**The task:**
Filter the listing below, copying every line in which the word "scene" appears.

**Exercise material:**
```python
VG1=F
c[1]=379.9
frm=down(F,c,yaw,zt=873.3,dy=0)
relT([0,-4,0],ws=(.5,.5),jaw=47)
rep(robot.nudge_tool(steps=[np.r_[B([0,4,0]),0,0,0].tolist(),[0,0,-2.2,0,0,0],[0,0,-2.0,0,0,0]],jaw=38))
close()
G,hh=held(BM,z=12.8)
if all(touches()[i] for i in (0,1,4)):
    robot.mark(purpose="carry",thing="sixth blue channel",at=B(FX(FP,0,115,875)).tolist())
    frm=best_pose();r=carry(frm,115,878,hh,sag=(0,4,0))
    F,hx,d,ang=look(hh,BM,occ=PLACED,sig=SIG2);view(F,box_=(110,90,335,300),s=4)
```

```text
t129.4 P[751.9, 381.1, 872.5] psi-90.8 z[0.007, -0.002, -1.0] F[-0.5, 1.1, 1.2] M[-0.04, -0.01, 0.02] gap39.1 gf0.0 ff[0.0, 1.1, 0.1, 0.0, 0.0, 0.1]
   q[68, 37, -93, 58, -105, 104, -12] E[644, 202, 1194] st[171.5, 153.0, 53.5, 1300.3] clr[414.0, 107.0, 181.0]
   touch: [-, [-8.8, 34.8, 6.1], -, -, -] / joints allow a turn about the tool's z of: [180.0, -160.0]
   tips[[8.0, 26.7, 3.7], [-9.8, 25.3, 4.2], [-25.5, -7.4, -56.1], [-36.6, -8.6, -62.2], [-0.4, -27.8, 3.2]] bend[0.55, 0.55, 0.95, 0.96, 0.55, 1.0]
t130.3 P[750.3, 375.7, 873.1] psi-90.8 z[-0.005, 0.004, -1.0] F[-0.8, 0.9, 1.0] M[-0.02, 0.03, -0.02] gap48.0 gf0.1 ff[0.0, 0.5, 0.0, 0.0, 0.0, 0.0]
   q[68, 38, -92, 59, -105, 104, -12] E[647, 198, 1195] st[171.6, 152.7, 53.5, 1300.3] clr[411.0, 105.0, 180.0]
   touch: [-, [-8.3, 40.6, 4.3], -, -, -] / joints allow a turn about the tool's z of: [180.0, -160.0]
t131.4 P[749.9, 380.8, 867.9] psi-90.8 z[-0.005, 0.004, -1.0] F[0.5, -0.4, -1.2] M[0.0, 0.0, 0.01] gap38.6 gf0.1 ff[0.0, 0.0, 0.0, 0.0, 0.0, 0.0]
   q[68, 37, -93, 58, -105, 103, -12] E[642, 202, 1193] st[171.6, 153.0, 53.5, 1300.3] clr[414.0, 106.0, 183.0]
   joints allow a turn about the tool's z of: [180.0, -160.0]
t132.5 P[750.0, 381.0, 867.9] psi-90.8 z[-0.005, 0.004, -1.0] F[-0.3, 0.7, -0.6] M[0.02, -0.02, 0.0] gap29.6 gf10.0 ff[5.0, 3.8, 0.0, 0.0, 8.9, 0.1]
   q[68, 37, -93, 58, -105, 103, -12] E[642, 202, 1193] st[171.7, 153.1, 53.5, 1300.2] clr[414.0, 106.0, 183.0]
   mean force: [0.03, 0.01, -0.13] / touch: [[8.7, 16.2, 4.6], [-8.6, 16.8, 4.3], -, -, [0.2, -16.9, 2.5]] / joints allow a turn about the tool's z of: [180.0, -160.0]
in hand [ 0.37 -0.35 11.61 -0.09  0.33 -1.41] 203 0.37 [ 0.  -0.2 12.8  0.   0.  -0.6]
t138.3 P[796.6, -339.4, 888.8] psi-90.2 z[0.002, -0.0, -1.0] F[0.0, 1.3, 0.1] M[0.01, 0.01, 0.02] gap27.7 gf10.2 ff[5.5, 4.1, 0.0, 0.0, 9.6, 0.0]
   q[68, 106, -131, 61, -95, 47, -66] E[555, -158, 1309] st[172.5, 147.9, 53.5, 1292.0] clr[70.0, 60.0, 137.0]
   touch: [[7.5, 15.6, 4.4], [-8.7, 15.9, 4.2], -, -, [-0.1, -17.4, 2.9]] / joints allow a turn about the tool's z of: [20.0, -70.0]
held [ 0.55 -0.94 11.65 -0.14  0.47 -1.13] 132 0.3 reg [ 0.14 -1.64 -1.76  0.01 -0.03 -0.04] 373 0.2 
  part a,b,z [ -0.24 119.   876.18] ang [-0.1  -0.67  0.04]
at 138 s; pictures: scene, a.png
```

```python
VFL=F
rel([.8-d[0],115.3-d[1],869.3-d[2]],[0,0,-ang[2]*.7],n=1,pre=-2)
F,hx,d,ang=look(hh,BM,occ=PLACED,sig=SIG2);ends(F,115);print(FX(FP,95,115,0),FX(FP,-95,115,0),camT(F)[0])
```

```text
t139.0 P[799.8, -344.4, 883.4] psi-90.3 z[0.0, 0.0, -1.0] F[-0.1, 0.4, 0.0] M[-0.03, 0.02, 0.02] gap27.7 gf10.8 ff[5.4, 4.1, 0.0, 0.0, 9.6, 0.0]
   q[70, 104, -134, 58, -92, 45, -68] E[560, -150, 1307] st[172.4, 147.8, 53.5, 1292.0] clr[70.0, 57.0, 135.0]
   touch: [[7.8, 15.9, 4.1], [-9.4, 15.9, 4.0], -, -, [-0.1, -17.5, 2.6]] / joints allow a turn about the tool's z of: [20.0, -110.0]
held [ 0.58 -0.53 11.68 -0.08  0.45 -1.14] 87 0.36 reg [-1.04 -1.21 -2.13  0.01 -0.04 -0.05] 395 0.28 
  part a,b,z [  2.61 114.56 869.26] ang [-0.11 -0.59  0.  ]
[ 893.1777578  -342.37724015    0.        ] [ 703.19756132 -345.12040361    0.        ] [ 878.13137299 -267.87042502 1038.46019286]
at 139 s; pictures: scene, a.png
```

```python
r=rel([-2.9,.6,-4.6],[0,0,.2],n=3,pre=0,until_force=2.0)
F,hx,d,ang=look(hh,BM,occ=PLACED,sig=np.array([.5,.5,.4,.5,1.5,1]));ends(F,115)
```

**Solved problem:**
at 138 s; pictures: scene, a.png
at 139 s; pictures: scene, a.png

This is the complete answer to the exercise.